Que voilà une profession intrigante ! Pour le commun des mortels, un avocat plaide dans une cour d’assise, le verbe et le geste superbes, recherchant la moindre faille dans le réquisitoire du procureur.
Le citoyen naïf que je suis a découvert sur le tard l’existence de la spécialité « fiscaliste » dans cette profession. Pourquoi pas ? Il y a bien de mécaniciens spécialistes des moteurs, d’autres de la carrosserie, des médecins spécialistes des mirettes, des pieds, de la tuyauterie.

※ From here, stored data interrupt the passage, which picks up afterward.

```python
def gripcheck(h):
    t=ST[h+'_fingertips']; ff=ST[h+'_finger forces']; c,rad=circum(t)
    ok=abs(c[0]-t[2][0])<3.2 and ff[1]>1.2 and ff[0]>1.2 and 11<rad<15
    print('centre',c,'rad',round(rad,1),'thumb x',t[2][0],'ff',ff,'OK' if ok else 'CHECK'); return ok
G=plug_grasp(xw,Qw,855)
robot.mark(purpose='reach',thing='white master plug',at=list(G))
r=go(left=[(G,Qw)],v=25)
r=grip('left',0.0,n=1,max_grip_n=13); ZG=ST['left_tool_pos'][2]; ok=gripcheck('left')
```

Mais alors, c’est quoi leur spécialité ? Réponse : l’optimisation fiscale. Soit, dans mon langage trivial, sécuriser nos portemonnaies contre les intrusions abusives des contrôleurs du fisc. Quoi de plus naturel, après tout. Le boulanger, le buraliste, l’épicier d’à côté de chez soi apprécient d’être payés avec des biftons plutôt qu’avec une carte de crédit. Le plombier ou l’électricien qui viennent nous dépanner ne craint pas d’être payé au black, ne fût-ce que partiellement. La vraie vie économique, quoi, dont tout le monde s’accommode, au bénéfice des petits métiers.
Donc l’optimisation fiscale, c’est pour les entreprises, pas pour les artisans. OK, encore faut-il avoir les moyens de se les payer, car ils sont chers : on débute à 3500 € nets par mois dans la profession, de quoi faire rêver les humbles agronomes que nous sommes.

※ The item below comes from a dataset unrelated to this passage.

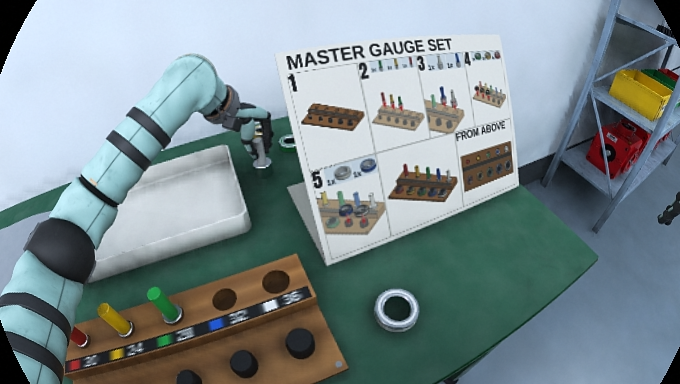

Et puis ils sont nombreux : 7000 à peu de chose près en France, 70 en moyenne par département (mais j’imagine difficilement qu’il y en ait autant en Ariège ou en Lozère). Donc 7000 qui gagnent 50.000 € par an au moins, c’est un chiffre d’affaires pour la profession qui doit avoisiner le milliard d’Euros (350 millions nets, 700 avec les charges, 300 de frais professionnels…).

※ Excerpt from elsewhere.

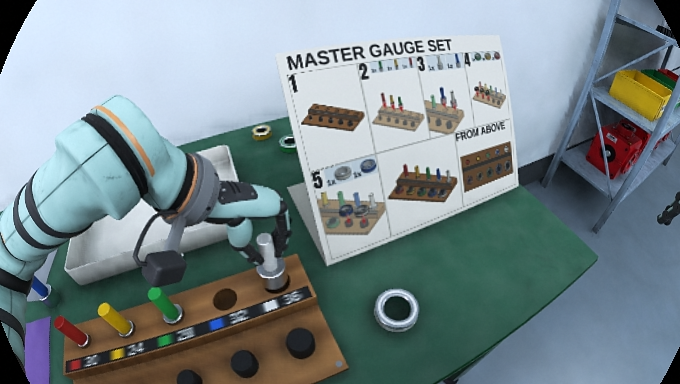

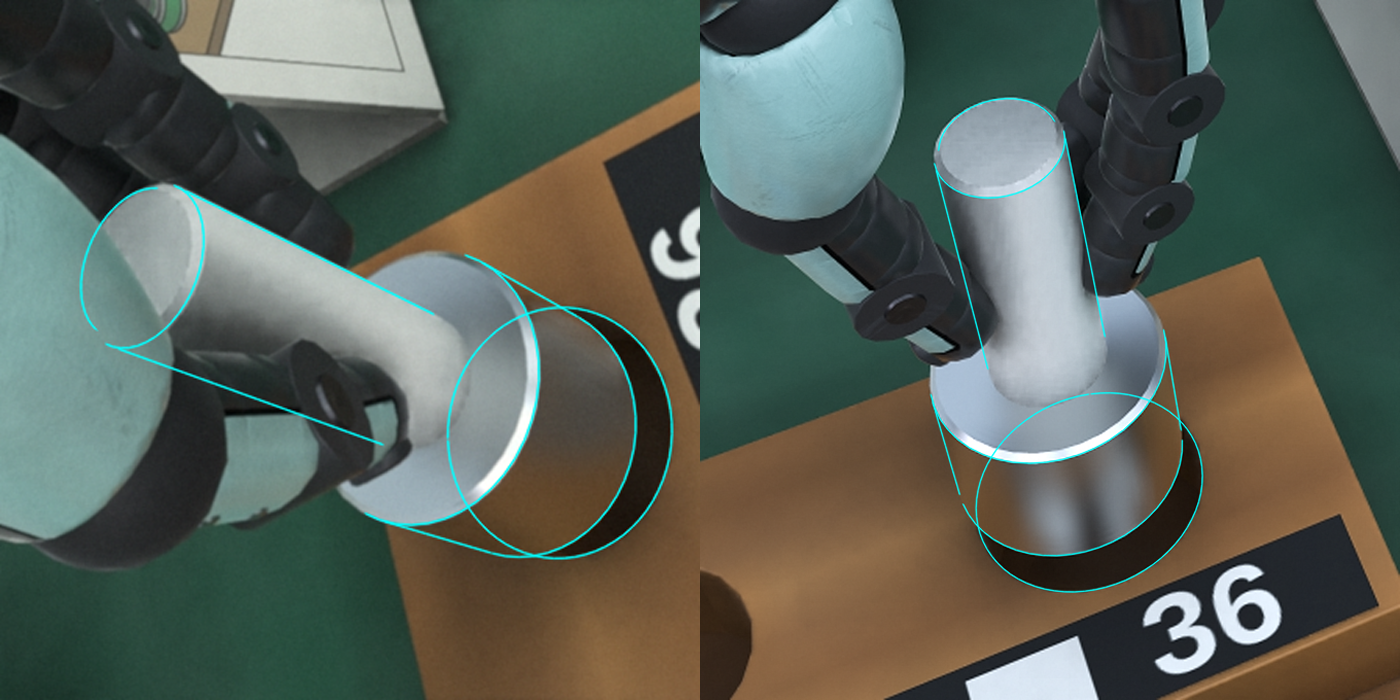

Donc la profession gagne au moins un milliard d’Euros par an. Qui la paye, et pour quels bénéfices ?
Si on remplace le mot optimisation par évasion (fiscale), on trouve certes de quoi la payer. Cette discrète évasion est en effet estimée à 80 milliards d’Euros par an. Certaines entreprises dépensent 1 milliard pour en gagner 80 : qui dit mieux ? Une rentabilité exceptionnelle ! La profession d’avocat fiscaliste serait justifiée à défiler dans la rue pour avoir une meilleure part du gâteau. Sans doute gagne t’elle un peu mieux sa vie, n’est-elle pas rémunérée que sur la base du temps de travail.
Conclusion :
– si on veut faire du fric, quitte à faire six ans d’études après le bac, autant choisir cette filière plutôt que la santé, l’agriculture ou l’enseignement.
– mais il faut aimer travailler sur dossiers, entre quatre murs, loin des malades, des paysans, des élèves. Prisonnier à vie entre quatre murs, c’est quand même une lourde peine. Je me la suis évitée en optant pour l’agronomie tropicale.